Diagnose der chronischen granulomatösen Erkrankung
Das Hauptdiagnostikkriterium für die chronische granulomatöse Erkrankung ist der NBT-Test (NitroBlue Tetrazolium - Test mit Tetrasoliumnitrosinim) oder die Chemilumineszenzstudie an Neutrophilen. Die Methoden sind sehr empfindlich, erfordern jedoch eine sorgfältige Forschung und Interpretation ihrer Ergebnisse, um diagnostische Fehler zu vermeiden. In selteneren Varianten der Erkrankung werden neutrophile Extrakte auf den Gehalt an Cytochrom b 55 8 durch Immunoblotting oder durch Spektralanalyse untersucht . Die genauesten, aber weniger zugänglichen molekularbiologischen Methoden zur Diagnose chronischer granulomatöser Erkrankungen mit der Bestimmung von Strukturdefekten der entsprechenden Gene.

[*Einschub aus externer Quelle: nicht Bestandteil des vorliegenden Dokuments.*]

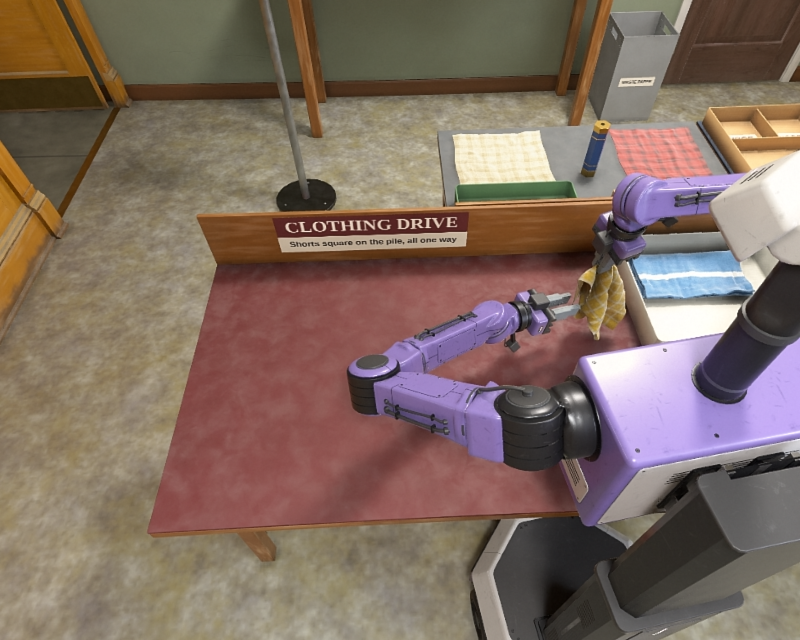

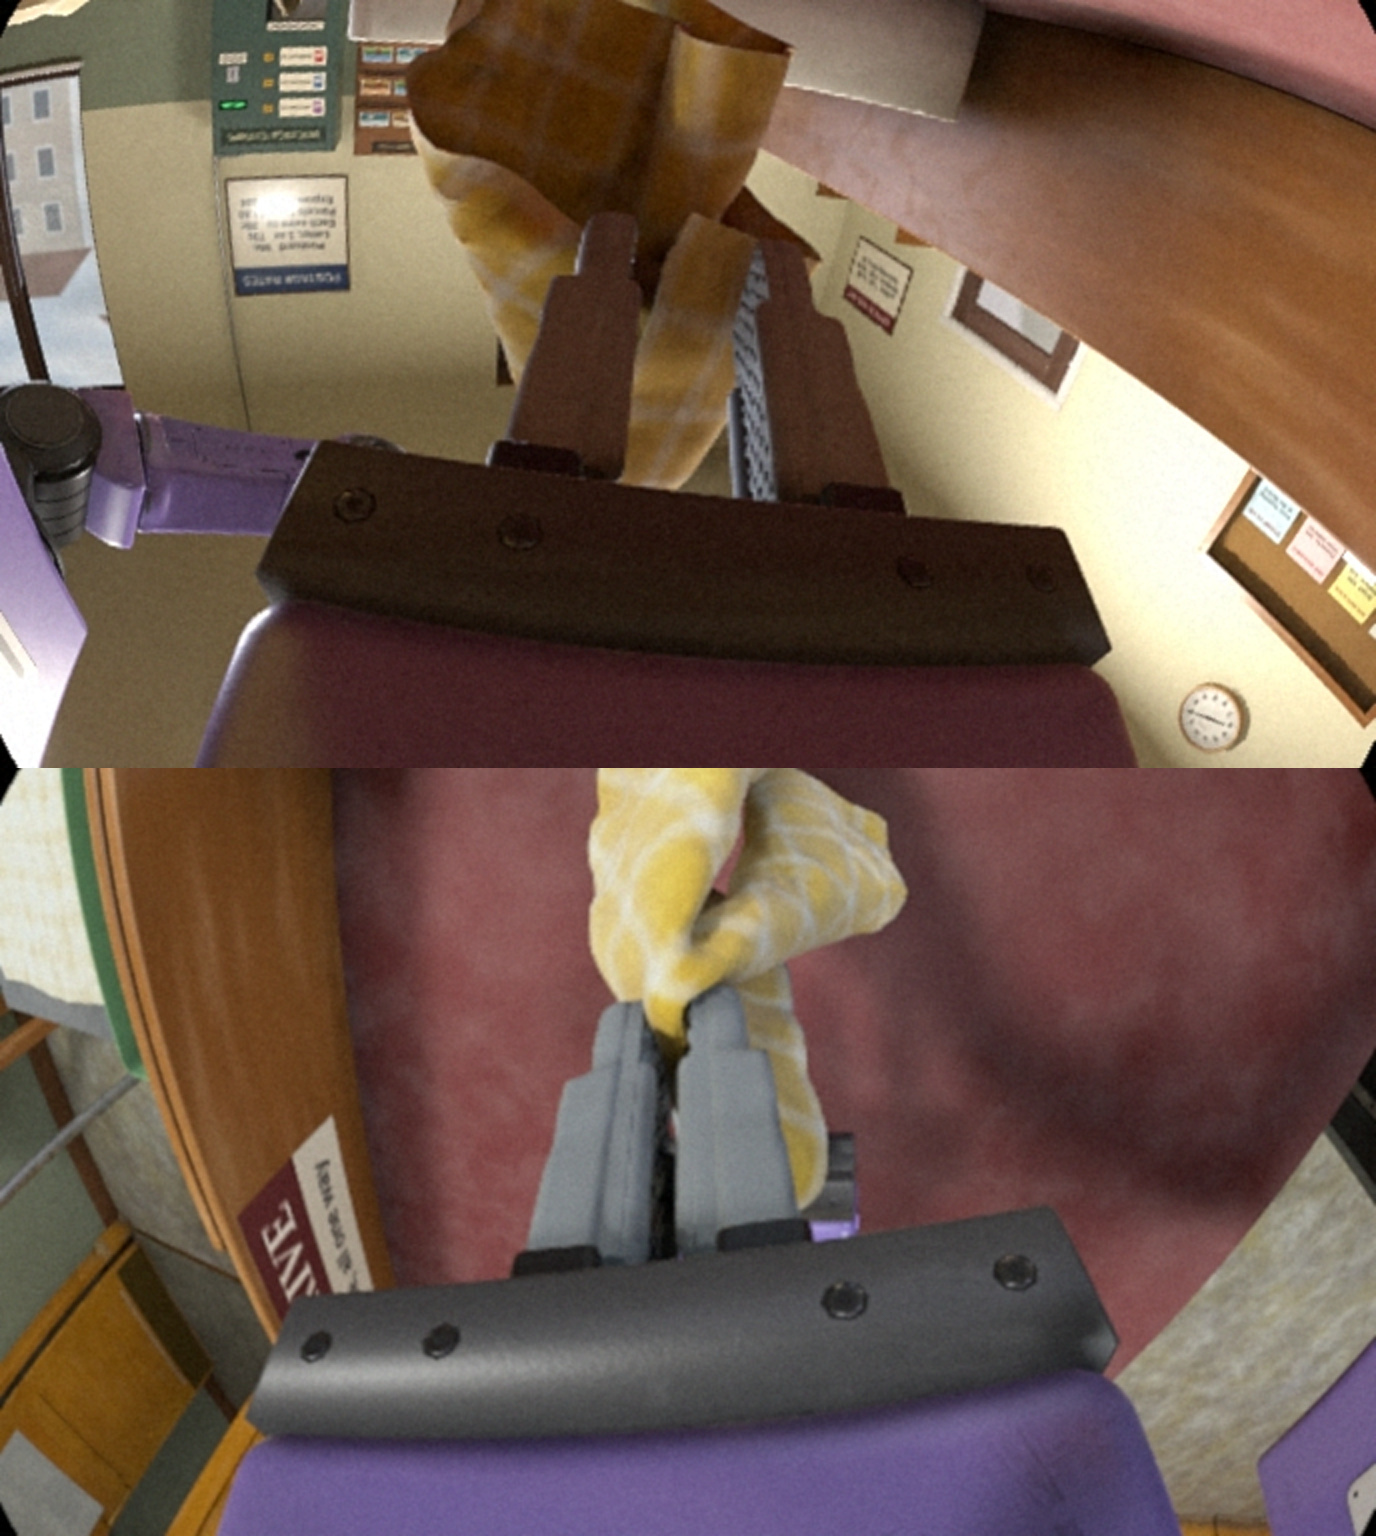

[Was muss untersucht werden?
Wie zu prüfen?
Welche Tests werden benötigt?
Behandlung der chronischen granulomatösen Krankheit
Mit rechtzeitiger Diagnose, adäquater Prävention und angemessener Behandlung von Kindern mit chronischer granulomatöser Erkrankung kann eine befriedigende Lebensqualität sichergestellt werden. Im Falle eines schweren Verlaufs und des Risikos der Entwicklung einer Behinderung ist eine radikale Behandlungsmethode die allogene Transplantation von hämatopoetischen Stammzellen, die Entscheidung, sie durchzuführen, hängt von vielen Faktoren ab und wird kollektiv getroffen; Diese Behandlung wird in hoch spezialisierten Kliniken durchgeführt. Ansätze zur Gentherapie werden entwickelt, aber bisher ist dies eine rein experimentelle Methode.